Mafia

Mafia, nascono i “Cacciatori di Sicilia”: daranno la caccia ai latitanti

I ministri della Difesa e dell’Interno Roberta Pinotti e Marco Minniti hanno preso parte stamane nella base di Sigonella dell’Aronautica Militare, a Lentini (Sr), alla cerimonia di istituzione dello Squadrone Carabinieri eliportato ‘Cacciatori Sicilia’, che “battera’ le zone piu’ impervie dell’Isola in cerca dei grandi latitanti di cosa nostra e per la prevenzione e repressione […]

Pubblicato 9 anni fa

I ministri della Difesa e dell’Interno Roberta Pinotti e Marco Minniti hanno preso parte stamane nella base di Sigonella dell’Aronautica Militare, a Lentini (Sr), alla cerimonia di istituzione dello Squadrone Carabinieri eliportato ‘Cacciatori Sicilia’, che “battera’ le zone piu’ impervie dell’Isola in cerca dei grandi latitanti di cosa nostra e per la prevenzione e repressione dei reati in aree rurali”. Minniti e Pinotti erano accompagnati dal capo di stato maggiore della difesa Claudio Graziano e dal comandante generale dell’Arma dei Carabinieri Tullio Del Sette. Lo scopo del reparto, che avra’ sede nella base, e’ quello di ”concorrere con i Carabinieri dell’organizzazione territoriale della Sicilia alle attivita’ sul terreno, forti dell’esperienza maturata in Sardegna e Calabria, dove i reparti dei cacciatori perlustrano la Barbagia e l’Aspromonte”.

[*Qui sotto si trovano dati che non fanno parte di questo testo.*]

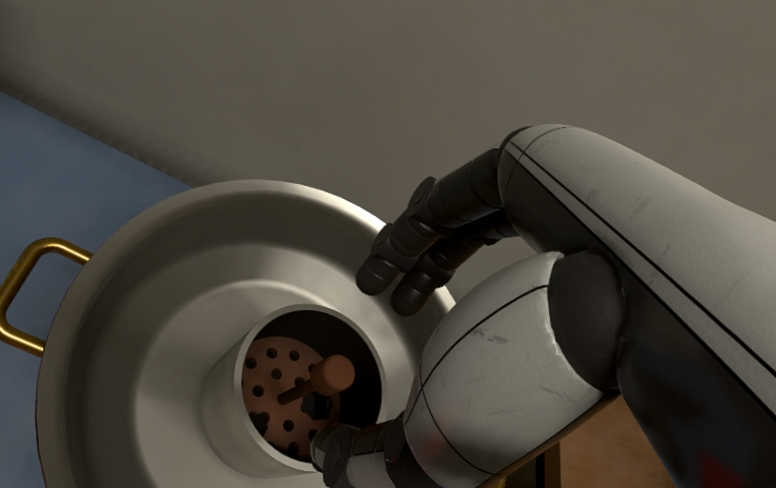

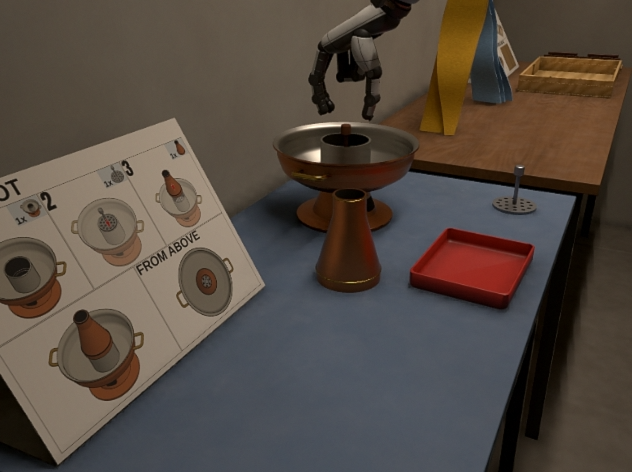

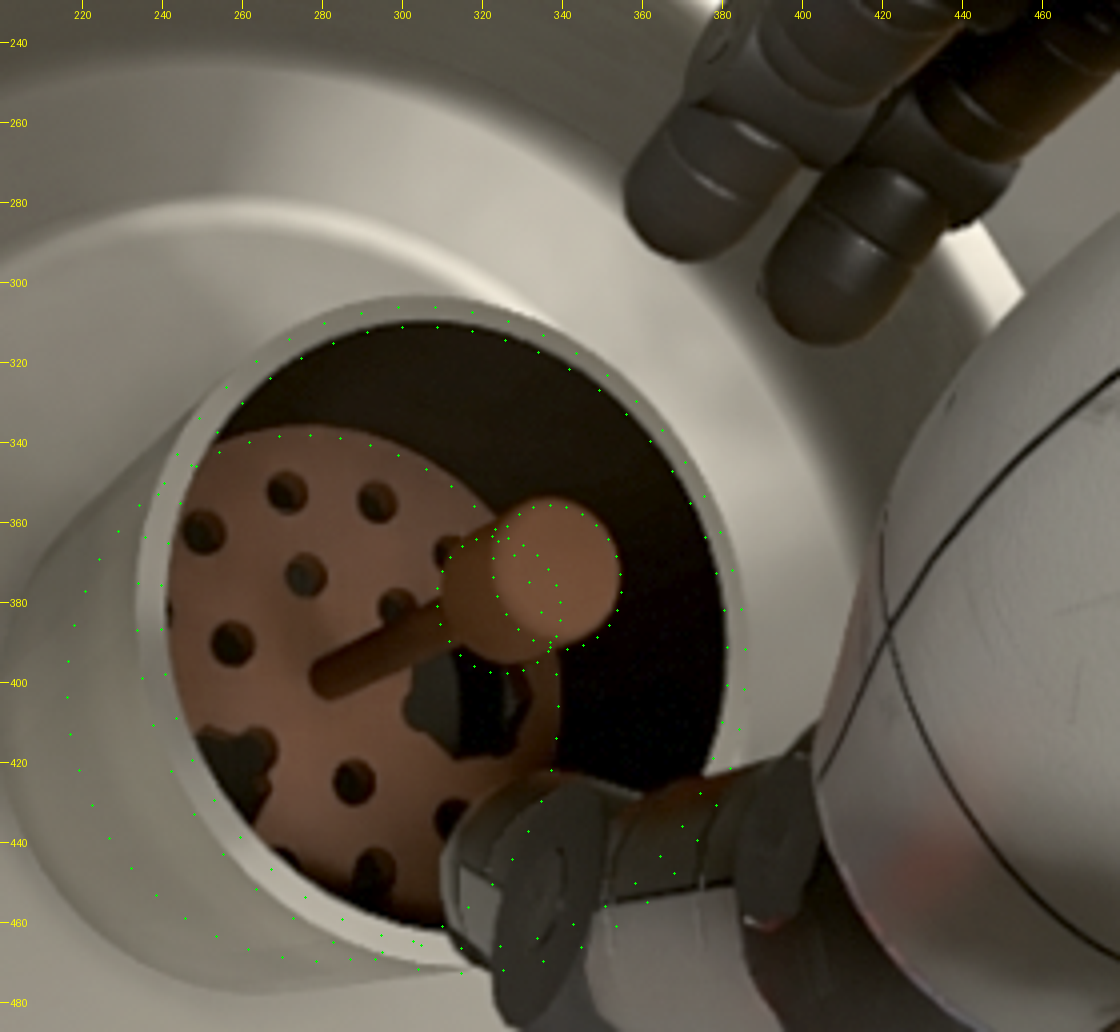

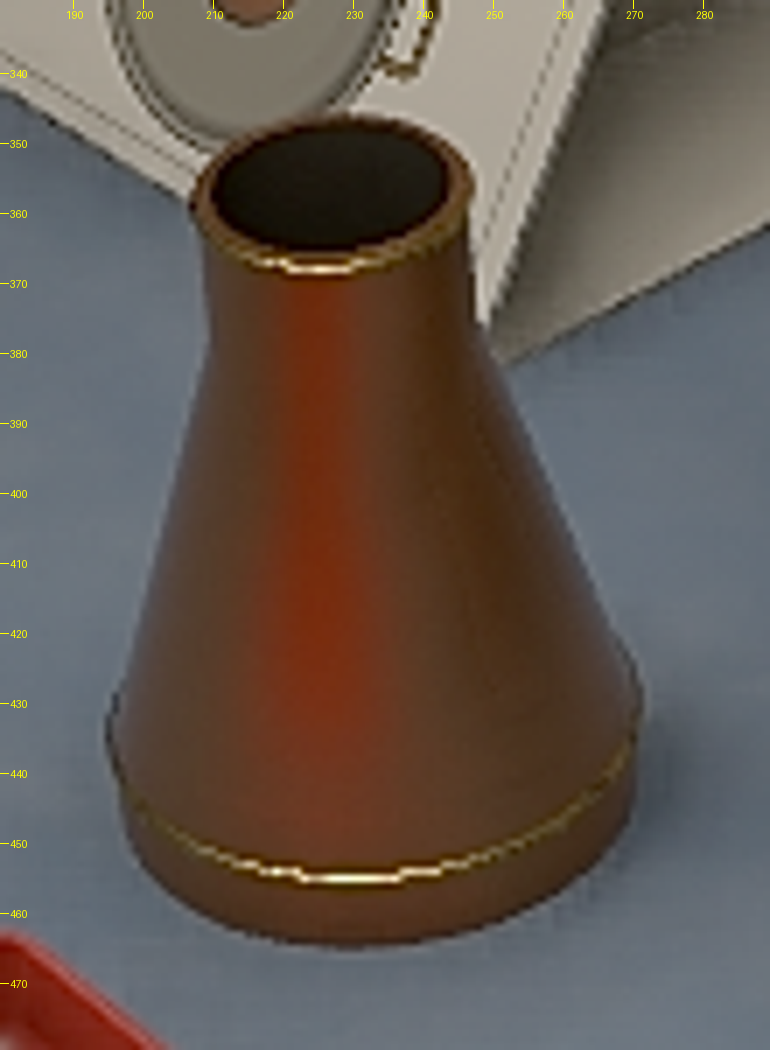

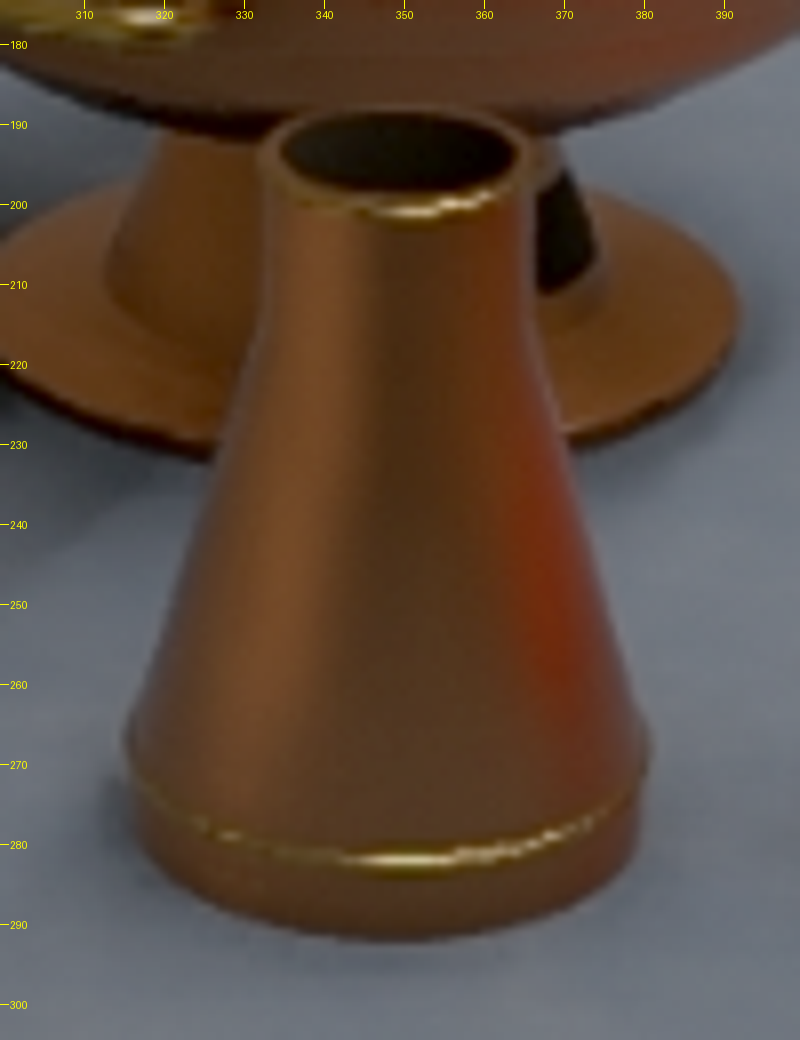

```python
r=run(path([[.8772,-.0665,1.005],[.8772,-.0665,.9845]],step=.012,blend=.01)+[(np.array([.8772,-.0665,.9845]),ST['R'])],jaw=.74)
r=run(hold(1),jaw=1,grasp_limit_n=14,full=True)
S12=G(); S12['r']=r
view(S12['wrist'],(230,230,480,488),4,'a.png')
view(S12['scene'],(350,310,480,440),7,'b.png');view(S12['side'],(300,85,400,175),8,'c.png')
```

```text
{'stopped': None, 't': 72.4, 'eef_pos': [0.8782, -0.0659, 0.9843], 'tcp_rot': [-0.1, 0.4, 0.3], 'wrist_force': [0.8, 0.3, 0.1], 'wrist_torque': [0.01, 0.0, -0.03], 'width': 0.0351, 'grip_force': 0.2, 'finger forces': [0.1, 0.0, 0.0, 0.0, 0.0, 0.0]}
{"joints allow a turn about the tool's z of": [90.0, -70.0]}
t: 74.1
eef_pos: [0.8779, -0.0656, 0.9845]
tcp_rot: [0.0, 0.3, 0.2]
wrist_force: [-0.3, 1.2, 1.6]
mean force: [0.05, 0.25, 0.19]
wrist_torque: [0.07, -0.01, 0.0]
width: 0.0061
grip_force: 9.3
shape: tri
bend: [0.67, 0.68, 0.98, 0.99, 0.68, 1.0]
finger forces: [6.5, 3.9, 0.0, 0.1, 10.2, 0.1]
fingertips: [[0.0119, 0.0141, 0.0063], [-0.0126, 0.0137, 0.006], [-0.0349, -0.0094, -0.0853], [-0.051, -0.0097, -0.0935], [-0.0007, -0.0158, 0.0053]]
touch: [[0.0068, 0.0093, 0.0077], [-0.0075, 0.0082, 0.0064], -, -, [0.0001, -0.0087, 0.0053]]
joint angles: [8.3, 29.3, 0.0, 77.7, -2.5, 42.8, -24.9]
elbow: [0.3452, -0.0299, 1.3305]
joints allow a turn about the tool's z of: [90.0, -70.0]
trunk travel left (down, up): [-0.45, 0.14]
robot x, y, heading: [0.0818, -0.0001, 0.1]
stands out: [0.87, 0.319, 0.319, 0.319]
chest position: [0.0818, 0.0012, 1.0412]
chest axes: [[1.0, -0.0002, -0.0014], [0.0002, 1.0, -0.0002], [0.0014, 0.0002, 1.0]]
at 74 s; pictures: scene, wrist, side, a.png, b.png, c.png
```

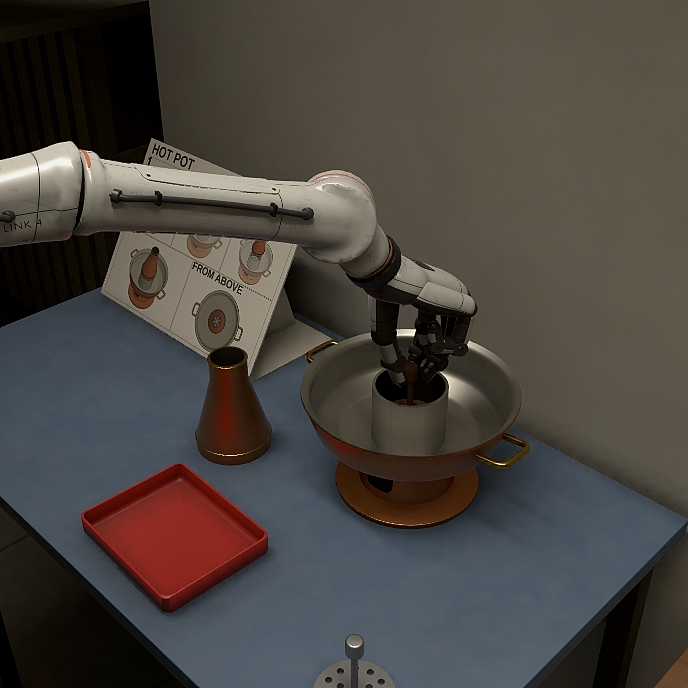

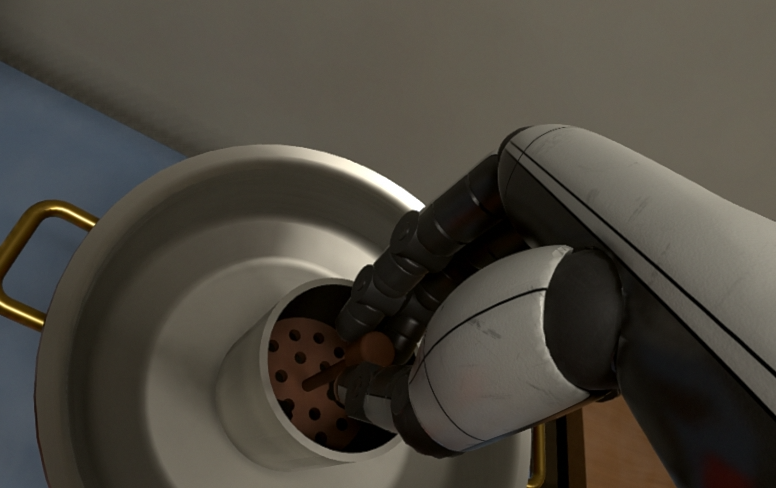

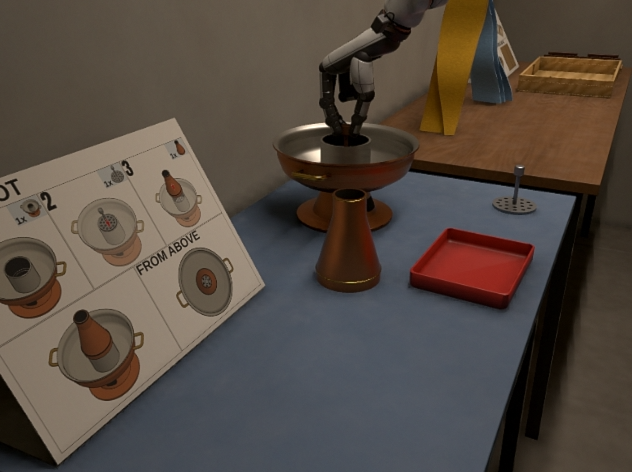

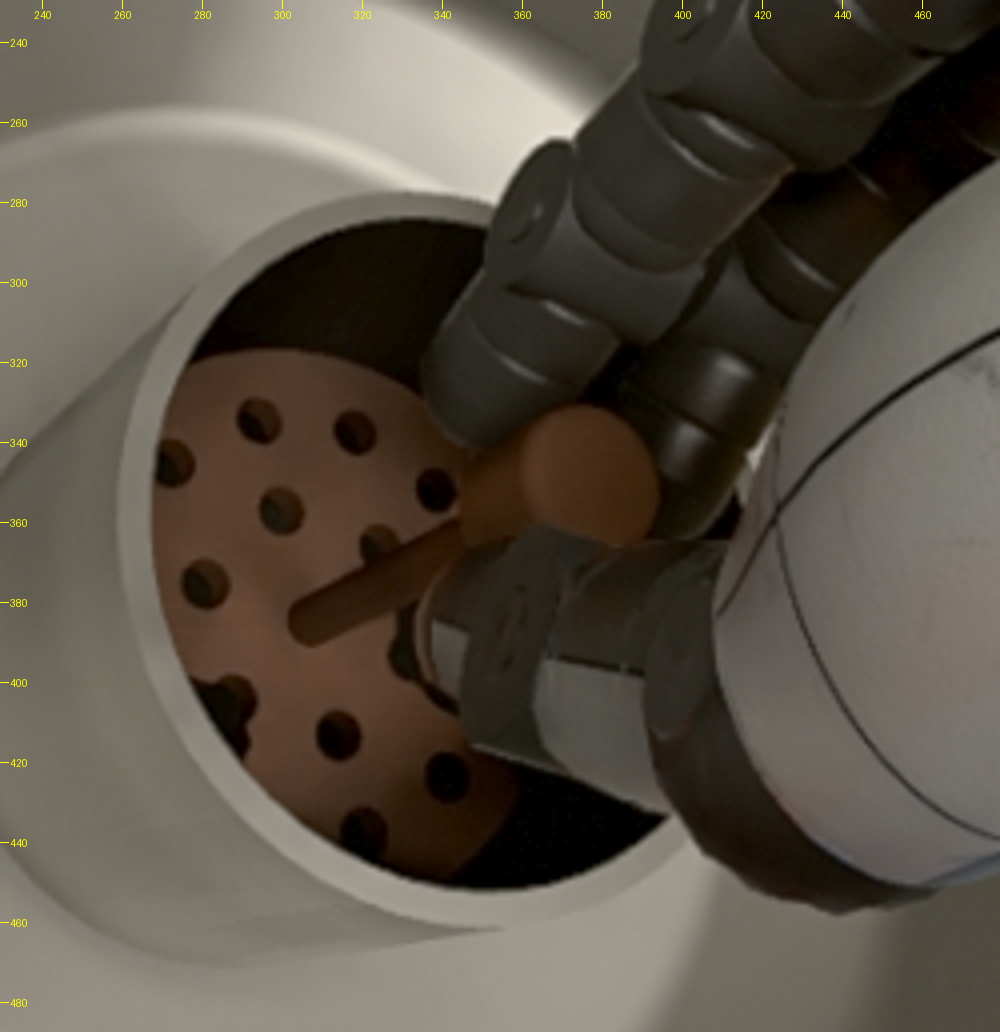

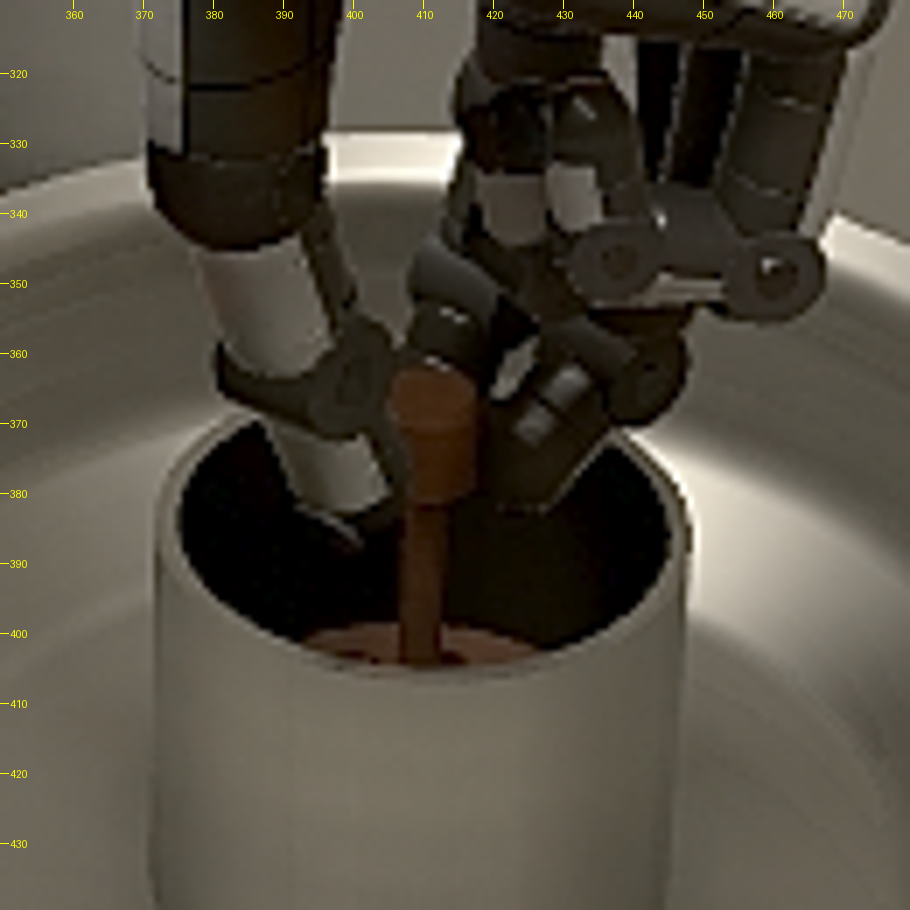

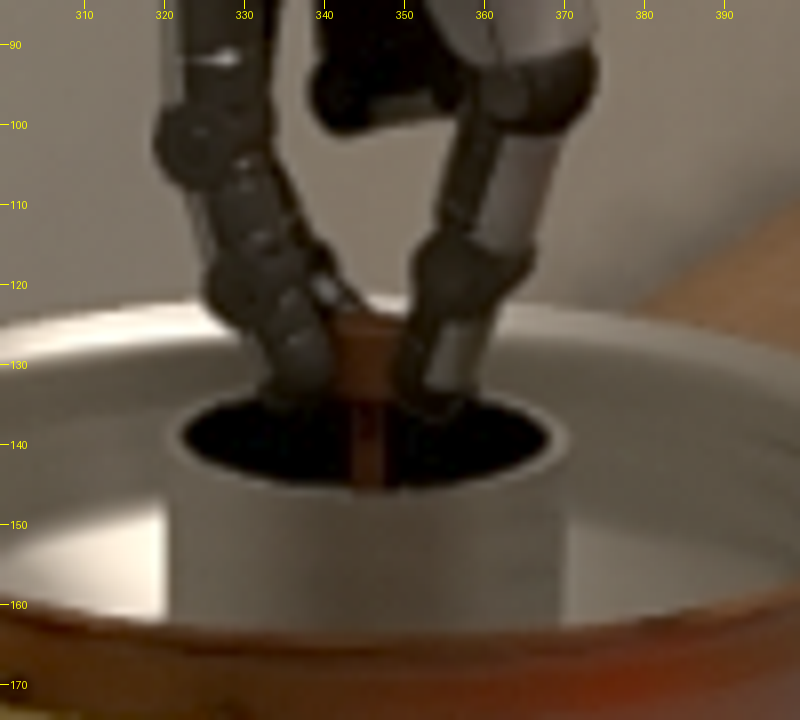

“Grazie al Comandante Generale dell’Arma dei Carabinieri, Generale Tullio Del Sette, al Comandante della Legione dei Carabinieri della Sicilia Riccardo Galletta, al Comandante Provinciale dei Carabinieri di Messina Mannucci – dice Giuseppe Antoci, presidente del Parco dei Nebrodi, presente alla cerimonia presso la base di Sigonella. Ringrazio inoltre i Ministri della Difesa Roberta Pinotti e dell’Interno Marco Minniti per l’impegno profuso e per quanto si fara’, anche con il supporto del nuovo reparto “Cacciatori di Sicilia”. “Gia’ successivamente al mio attentato erano state utilizzate le competenze dello speciale Corpo dei Cacciatori di Calabria e l’istituzione di uno specifico reparto, a pochi passi dal territorio dei Nebrodi, – aggiunge – fornisce un nuovo impulso alla repressione dei reati delle aree rurali. Il nostro impegno e il nostro operare sta dando i giusti risultati per una Sicilia da liberare dalle connivenze e dalle infiltrazioni mafiose”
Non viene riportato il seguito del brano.